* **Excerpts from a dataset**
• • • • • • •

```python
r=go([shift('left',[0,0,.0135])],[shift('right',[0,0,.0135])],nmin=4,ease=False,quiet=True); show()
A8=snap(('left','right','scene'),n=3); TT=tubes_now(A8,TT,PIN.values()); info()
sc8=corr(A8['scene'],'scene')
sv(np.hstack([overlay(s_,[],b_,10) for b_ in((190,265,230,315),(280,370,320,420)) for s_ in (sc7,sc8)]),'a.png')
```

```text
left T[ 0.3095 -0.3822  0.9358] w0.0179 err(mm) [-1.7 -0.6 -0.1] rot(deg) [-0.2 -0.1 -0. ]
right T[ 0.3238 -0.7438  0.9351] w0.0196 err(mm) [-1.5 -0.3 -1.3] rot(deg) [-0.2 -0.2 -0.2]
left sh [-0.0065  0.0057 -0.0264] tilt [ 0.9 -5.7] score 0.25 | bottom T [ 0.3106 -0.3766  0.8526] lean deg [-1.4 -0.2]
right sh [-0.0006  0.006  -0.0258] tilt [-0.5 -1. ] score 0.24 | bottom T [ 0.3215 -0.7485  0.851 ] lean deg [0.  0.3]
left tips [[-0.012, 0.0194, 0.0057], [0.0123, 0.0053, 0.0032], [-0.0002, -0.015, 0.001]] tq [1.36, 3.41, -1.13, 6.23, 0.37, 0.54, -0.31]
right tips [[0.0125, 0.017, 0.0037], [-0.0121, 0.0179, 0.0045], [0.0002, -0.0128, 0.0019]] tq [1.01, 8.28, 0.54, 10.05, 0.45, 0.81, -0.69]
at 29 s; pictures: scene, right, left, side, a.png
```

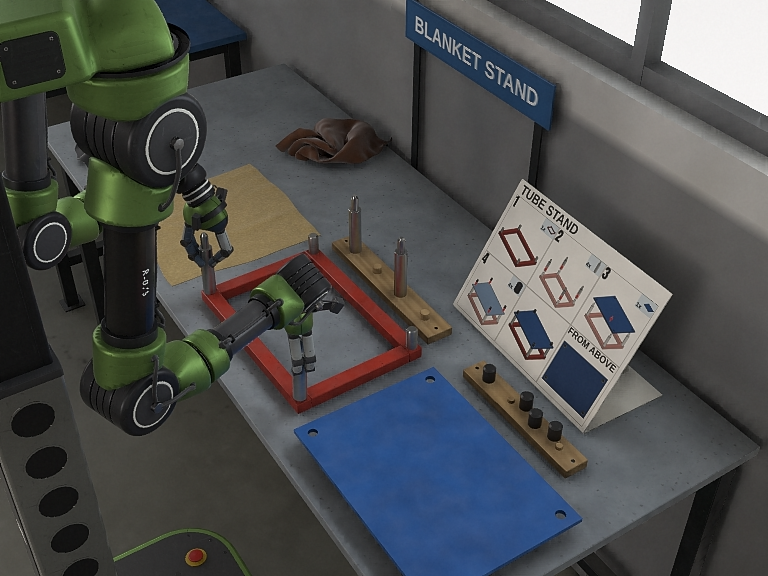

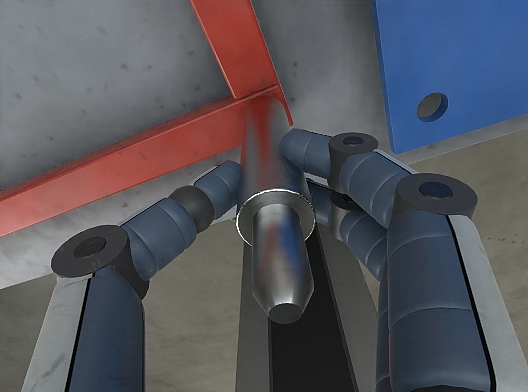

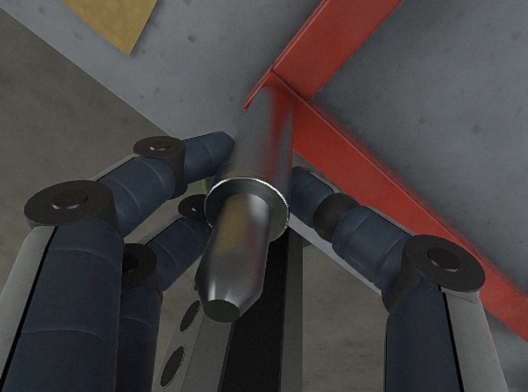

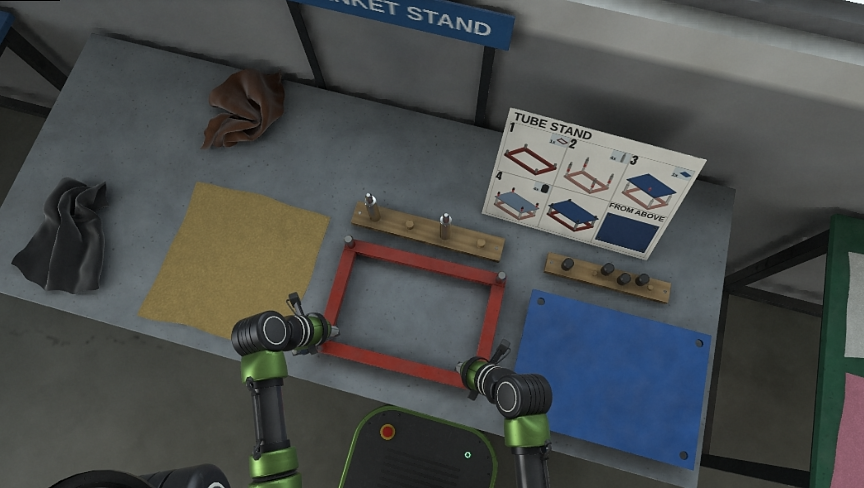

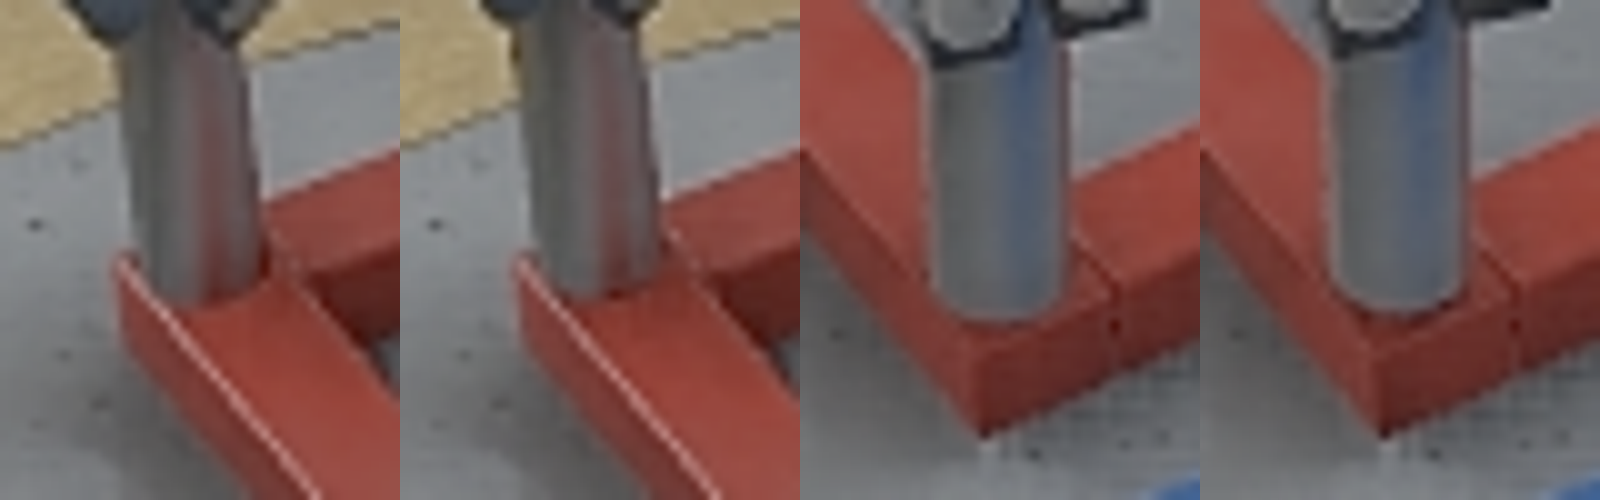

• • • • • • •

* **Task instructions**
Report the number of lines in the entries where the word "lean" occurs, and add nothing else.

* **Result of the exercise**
2